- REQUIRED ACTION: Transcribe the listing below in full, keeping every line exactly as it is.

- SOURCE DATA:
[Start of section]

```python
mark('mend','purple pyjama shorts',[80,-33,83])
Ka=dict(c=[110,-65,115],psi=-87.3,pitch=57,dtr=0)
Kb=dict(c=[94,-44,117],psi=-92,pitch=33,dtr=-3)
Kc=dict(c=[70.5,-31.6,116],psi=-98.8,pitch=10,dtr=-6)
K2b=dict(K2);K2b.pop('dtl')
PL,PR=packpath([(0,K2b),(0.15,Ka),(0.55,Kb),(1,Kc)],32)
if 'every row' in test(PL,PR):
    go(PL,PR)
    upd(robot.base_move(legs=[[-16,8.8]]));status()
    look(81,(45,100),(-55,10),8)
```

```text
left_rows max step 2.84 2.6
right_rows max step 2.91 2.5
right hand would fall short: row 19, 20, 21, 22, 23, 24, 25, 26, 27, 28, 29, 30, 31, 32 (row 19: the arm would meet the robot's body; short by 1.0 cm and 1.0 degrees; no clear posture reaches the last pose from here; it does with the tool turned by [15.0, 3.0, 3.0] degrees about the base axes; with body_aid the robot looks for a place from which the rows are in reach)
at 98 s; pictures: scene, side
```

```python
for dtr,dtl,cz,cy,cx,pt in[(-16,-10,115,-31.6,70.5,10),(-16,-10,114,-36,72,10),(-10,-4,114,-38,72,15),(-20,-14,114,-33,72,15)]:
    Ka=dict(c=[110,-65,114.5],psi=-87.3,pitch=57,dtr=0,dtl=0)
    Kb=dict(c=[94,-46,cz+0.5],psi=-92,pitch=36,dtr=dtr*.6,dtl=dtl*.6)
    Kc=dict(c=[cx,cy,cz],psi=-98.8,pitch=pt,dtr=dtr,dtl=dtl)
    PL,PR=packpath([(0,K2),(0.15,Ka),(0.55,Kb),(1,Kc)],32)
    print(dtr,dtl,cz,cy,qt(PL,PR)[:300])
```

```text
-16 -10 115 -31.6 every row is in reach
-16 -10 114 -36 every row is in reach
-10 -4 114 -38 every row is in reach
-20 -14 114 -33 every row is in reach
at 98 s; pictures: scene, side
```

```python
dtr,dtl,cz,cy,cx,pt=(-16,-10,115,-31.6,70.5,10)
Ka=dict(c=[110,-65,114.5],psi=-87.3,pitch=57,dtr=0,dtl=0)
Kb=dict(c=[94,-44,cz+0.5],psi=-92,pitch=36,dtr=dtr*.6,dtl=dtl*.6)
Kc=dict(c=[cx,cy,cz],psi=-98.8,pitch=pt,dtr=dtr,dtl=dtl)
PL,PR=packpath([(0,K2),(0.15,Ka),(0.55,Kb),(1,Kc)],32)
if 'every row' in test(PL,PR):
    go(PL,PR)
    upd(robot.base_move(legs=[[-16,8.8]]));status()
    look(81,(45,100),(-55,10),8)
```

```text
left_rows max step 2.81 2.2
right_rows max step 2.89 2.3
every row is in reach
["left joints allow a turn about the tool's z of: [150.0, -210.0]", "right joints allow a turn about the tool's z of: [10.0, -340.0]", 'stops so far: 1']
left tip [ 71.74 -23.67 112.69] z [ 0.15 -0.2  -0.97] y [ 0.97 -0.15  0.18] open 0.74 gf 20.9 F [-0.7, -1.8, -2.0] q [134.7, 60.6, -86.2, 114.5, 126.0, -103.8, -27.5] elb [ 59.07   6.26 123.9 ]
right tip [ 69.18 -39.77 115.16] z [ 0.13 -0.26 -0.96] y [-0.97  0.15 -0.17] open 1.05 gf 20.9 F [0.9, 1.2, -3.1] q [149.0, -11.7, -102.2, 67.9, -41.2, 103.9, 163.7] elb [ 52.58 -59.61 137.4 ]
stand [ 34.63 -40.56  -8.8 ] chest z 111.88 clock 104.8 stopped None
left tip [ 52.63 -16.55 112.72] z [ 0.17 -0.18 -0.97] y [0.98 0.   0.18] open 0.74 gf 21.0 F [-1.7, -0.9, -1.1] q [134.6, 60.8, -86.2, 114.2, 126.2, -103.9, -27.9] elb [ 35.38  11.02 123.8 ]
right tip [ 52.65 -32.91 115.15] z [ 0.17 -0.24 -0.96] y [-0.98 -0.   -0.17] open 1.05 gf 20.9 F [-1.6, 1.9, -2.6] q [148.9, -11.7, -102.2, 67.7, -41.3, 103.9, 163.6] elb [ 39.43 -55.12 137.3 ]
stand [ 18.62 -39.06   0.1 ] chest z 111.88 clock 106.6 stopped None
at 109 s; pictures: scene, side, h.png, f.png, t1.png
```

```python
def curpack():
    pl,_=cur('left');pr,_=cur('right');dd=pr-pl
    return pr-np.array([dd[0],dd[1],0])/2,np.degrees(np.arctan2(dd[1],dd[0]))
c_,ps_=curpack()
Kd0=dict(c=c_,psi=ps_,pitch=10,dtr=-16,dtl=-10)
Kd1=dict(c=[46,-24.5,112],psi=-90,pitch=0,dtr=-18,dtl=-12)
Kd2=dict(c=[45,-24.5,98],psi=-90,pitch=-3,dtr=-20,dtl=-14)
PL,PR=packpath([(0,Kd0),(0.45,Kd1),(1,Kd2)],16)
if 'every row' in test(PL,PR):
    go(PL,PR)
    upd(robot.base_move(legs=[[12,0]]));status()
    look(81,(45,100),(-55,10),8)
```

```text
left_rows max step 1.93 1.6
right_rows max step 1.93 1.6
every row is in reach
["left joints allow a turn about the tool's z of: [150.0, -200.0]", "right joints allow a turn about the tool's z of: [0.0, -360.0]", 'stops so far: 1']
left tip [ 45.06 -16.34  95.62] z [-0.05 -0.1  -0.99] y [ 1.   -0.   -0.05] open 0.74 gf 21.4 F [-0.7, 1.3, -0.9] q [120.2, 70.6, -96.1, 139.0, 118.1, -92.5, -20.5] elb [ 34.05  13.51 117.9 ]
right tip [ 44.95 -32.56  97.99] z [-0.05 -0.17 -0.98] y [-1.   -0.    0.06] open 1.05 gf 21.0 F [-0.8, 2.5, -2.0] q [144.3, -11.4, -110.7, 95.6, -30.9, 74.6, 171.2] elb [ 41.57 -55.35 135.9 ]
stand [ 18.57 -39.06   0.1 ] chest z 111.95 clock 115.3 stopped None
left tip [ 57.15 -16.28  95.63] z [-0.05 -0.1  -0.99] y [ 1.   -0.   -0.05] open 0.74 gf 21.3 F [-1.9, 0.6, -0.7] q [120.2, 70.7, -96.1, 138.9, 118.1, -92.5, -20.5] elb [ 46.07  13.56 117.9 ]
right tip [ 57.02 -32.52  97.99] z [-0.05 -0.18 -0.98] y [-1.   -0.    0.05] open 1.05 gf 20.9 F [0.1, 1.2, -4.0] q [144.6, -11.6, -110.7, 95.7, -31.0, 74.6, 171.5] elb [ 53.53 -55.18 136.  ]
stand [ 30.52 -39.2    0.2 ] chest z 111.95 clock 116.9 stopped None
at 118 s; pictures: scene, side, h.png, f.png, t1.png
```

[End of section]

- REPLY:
```python
mark('mend','purple pyjama shorts',[80,-33,83])
Ka=dict(c=[110,-65,115],psi=-87.3,pitch=57,dtr=0)
Kb=dict(c=[94,-44,117],psi=-92,pitch=33,dtr=-3)
Kc=dict(c=[70.5,-31.6,116],psi=-98.8,pitch=10,dtr=-6)
K2b=dict(K2);K2b.pop('dtl')
PL,PR=packpath([(0,K2b),(0.15,Ka),(0.55,Kb),(1,Kc)],32)
if 'every row' in test(PL,PR):
    go(PL,PR)
    upd(robot.base_move(legs=[[-16,8.8]]));status()
    look(81,(45,100),(-55,10),8)
```

```text
left_rows max step 2.84 2.6
right_rows max step 2.91 2.5
right hand would fall short: row 19, 20, 21, 22, 23, 24, 25, 26, 27, 28, 29, 30, 31, 32 (row 19: the arm would meet the robot's body; short by 1.0 cm and 1.0 degrees; no clear posture reaches the last pose from here; it does with the tool turned by [15.0, 3.0, 3.0] degrees about the base axes; with body_aid the robot looks for a place from which the rows are in reach)
at 98 s; pictures: scene, side
```

```python
for dtr,dtl,cz,cy,cx,pt in[(-16,-10,115,-31.6,70.5,10),(-16,-10,114,-36,72,10),(-10,-4,114,-38,72,15),(-20,-14,114,-33,72,15)]:
    Ka=dict(c=[110,-65,114.5],psi=-87.3,pitch=57,dtr=0,dtl=0)
    Kb=dict(c=[94,-46,cz+0.5],psi=-92,pitch=36,dtr=dtr*.6,dtl=dtl*.6)
    Kc=dict(c=[cx,cy,cz],psi=-98.8,pitch=pt,dtr=dtr,dtl=dtl)
    PL,PR=packpath([(0,K2),(0.15,Ka),(0.55,Kb),(1,Kc)],32)
    print(dtr,dtl,cz,cy,qt(PL,PR)[:300])
```

```text
-16 -10 115 -31.6 every row is in reach
-16 -10 114 -36 every row is in reach
-10 -4 114 -38 every row is in reach
-20 -14 114 -33 every row is in reach
at 98 s; pictures: scene, side
```

```python
dtr,dtl,cz,cy,cx,pt=(-16,-10,115,-31.6,70.5,10)
Ka=dict(c=[110,-65,114.5],psi=-87.3,pitch=57,dtr=0,dtl=0)
Kb=dict(c=[94,-44,cz+0.5],psi=-92,pitch=36,dtr=dtr*.6,dtl=dtl*.6)
Kc=dict(c=[cx,cy,cz],psi=-98.8,pitch=pt,dtr=dtr,dtl=dtl)
PL,PR=packpath([(0,K2),(0.15,Ka),(0.55,Kb),(1,Kc)],32)
if 'every row' in test(PL,PR):
    go(PL,PR)
    upd(robot.base_move(legs=[[-16,8.8]]));status()
    look(81,(45,100),(-55,10),8)
```

```text
left_rows max step 2.81 2.2
right_rows max step 2.89 2.3
every row is in reach
["left joints allow a turn about the tool's z of: [150.0, -210.0]", "right joints allow a turn about the tool's z of: [10.0, -340.0]", 'stops so far: 1']
left tip [ 71.74 -23.67 112.69] z [ 0.15 -0.2  -0.97] y [ 0.97 -0.15  0.18] open 0.74 gf 20.9 F [-0.7, -1.8, -2.0] q [134.7, 60.6, -86.2, 114.5, 126.0, -103.8, -27.5] elb [ 59.07   6.26 123.9 ]
right tip [ 69.18 -39.77 115.16] z [ 0.13 -0.26 -0.96] y [-0.97  0.15 -0.17] open 1.05 gf 20.9 F [0.9, 1.2, -3.1] q [149.0, -11.7, -102.2, 67.9, -41.2, 103.9, 163.7] elb [ 52.58 -59.61 137.4 ]
stand [ 34.63 -40.56  -8.8 ] chest z 111.88 clock 104.8 stopped None
left tip [ 52.63 -16.55 112.72] z [ 0.17 -0.18 -0.97] y [0.98 0.   0.18] open 0.74 gf 21.0 F [-1.7, -0.9, -1.1] q [134.6, 60.8, -86.2, 114.2, 126.2, -103.9, -27.9] elb [ 35.38  11.02 123.8 ]
right tip [ 52.65 -32.91 115.15] z [ 0.17 -0.24 -0.96] y [-0.98 -0.   -0.17] open 1.05 gf 20.9 F [-1.6, 1.9, -2.6] q [148.9, -11.7, -102.2, 67.7, -41.3, 103.9, 163.6] elb [ 39.43 -55.12 137.3 ]
stand [ 18.62 -39.06   0.1 ] chest z 111.88 clock 106.6 stopped None
at 109 s; pictures: scene, side, h.png, f.png, t1.png
```

```python
def curpack():
    pl,_=cur('left');pr,_=cur('right');dd=pr-pl
    return pr-np.array([dd[0],dd[1],0])/2,np.degrees(np.arctan2(dd[1],dd[0]))
c_,ps_=curpack()
Kd0=dict(c=c_,psi=ps_,pitch=10,dtr=-16,dtl=-10)
Kd1=dict(c=[46,-24.5,112],psi=-90,pitch=0,dtr=-18,dtl=-12)
Kd2=dict(c=[45,-24.5,98],psi=-90,pitch=-3,dtr=-20,dtl=-14)
PL,PR=packpath([(0,Kd0),(0.45,Kd1),(1,Kd2)],16)
if 'every row' in test(PL,PR):
    go(PL,PR)
    upd(robot.base_move(legs=[[12,0]]));status()
    look(81,(45,100),(-55,10),8)
```

```text
left_rows max step 1.93 1.6
right_rows max step 1.93 1.6
every row is in reach
["left joints allow a turn about the tool's z of: [150.0, -200.0]", "right joints allow a turn about the tool's z of: [0.0, -360.0]", 'stops so far: 1']
left tip [ 45.06 -16.34  95.62] z [-0.05 -0.1  -0.99] y [ 1.   -0.   -0.05] open 0.74 gf 21.4 F [-0.7, 1.3, -0.9] q [120.2, 70.6, -96.1, 139.0, 118.1, -92.5, -20.5] elb [ 34.05  13.51 117.9 ]
right tip [ 44.95 -32.56  97.99] z [-0.05 -0.17 -0.98] y [-1.   -0.    0.06] open 1.05 gf 21.0 F [-0.8, 2.5, -2.0] q [144.3, -11.4, -110.7, 95.6, -30.9, 74.6, 171.2] elb [ 41.57 -55.35 135.9 ]
stand [ 18.57 -39.06   0.1 ] chest z 111.95 clock 115.3 stopped None
left tip [ 57.15 -16.28  95.63] z [-0.05 -0.1  -0.99] y [ 1.   -0.   -0.05] open 0.74 gf 21.3 F [-1.9, 0.6, -0.7] q [120.2, 70.7, -96.1, 138.9, 118.1, -92.5, -20.5] elb [ 46.07  13.56 117.9 ]
right tip [ 57.02 -32.52  97.99] z [-0.05 -0.18 -0.98] y [-1.   -0.    0.05] open 1.05 gf 20.9 F [0.1, 1.2, -4.0] q [144.6, -11.6, -110.7, 95.7, -31.0, 74.6, 171.5] elb [ 53.53 -55.18 136.  ]
stand [ 30.52 -39.2    0.2 ] chest z 111.95 clock 116.9 stopped None
at 118 s; pictures: scene, side, h.png, f.png, t1.png
```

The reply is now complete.